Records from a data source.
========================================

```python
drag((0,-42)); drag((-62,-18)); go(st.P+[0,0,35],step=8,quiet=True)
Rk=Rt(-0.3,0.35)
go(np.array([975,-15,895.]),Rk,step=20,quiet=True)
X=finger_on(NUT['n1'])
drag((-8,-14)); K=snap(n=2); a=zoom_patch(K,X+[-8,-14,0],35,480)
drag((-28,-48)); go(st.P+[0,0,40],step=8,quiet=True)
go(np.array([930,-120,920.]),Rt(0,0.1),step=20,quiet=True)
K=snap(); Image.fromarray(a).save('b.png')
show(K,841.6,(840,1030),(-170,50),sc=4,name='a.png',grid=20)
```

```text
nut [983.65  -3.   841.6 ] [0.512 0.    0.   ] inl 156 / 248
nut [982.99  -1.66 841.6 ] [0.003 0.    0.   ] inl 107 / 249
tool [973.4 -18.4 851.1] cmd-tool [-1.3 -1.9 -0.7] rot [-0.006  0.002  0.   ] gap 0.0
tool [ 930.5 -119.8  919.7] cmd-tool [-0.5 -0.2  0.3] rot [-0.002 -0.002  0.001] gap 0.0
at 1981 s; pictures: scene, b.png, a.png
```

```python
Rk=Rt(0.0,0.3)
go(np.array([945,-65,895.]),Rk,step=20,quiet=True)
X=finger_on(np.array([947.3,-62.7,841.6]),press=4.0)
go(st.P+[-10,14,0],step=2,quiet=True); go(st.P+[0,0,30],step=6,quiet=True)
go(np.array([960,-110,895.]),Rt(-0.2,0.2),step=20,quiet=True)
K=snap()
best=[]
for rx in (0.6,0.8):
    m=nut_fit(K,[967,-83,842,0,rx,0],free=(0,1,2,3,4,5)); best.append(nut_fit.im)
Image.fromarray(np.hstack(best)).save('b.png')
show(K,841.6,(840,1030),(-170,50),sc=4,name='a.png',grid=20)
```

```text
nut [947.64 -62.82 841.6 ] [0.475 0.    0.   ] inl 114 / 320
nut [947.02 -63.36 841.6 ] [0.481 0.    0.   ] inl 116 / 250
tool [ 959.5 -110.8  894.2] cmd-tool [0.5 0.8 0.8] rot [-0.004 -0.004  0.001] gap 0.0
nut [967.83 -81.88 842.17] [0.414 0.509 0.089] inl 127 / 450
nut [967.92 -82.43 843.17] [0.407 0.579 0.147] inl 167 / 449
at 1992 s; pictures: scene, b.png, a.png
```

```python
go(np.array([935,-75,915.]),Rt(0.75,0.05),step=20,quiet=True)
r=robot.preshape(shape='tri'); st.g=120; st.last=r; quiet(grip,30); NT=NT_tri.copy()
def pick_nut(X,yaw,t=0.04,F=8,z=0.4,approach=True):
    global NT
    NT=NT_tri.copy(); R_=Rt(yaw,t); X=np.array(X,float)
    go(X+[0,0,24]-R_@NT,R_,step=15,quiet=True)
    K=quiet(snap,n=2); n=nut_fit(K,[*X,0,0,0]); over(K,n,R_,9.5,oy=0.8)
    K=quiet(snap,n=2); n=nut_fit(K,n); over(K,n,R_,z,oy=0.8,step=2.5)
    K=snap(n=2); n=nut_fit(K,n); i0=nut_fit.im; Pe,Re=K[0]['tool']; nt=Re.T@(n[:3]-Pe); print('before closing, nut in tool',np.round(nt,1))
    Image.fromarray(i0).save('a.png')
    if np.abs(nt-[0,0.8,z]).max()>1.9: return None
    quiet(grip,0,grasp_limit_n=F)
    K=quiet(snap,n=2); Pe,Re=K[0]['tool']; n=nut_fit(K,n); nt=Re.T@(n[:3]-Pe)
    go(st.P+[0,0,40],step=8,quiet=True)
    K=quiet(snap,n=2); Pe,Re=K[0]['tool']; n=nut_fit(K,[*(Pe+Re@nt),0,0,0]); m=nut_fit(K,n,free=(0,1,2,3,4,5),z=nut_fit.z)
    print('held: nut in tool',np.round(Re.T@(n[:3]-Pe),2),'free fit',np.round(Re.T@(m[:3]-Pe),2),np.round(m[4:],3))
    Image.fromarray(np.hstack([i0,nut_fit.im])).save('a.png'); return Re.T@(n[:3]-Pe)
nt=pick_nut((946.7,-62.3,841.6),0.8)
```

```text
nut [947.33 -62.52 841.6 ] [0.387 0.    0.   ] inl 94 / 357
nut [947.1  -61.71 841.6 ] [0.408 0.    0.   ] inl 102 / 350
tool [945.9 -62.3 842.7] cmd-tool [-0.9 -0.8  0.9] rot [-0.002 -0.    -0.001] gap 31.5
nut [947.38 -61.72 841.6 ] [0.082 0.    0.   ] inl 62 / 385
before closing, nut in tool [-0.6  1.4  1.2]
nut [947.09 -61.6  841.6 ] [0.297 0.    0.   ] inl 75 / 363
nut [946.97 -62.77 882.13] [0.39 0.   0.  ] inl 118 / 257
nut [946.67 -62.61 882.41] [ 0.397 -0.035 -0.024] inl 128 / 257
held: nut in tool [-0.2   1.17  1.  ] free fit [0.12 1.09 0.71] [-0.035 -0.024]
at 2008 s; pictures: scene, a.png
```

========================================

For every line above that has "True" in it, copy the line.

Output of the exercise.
drag((0,-42)); drag((-62,-18)); go(st.P+[0,0,35],step=8,quiet=True)
go(np.array([975,-15,895.]),Rk,step=20,quiet=True)
drag((-28,-48)); go(st.P+[0,0,40],step=8,quiet=True)
go(np.array([930,-120,920.]),Rt(0,0.1),step=20,quiet=True)
go(np.array([945,-65,895.]),Rk,step=20,quiet=True)
go(st.P+[-10,14,0],step=2,quiet=True); go(st.P+[0,0,30],step=6,quiet=True)
go(np.array([960,-110,895.]),Rt(-0.2,0.2),step=20,quiet=True)
go(np.array([935,-75,915.]),Rt(0.75,0.05),step=20,quiet=True)
def pick_nut(X,yaw,t=0.04,F=8,z=0.4,approach=True):
    go(X+[0,0,24]-R_@NT,R_,step=15,quiet=True)
    go(st.P+[0,0,40],step=8,quiet=True)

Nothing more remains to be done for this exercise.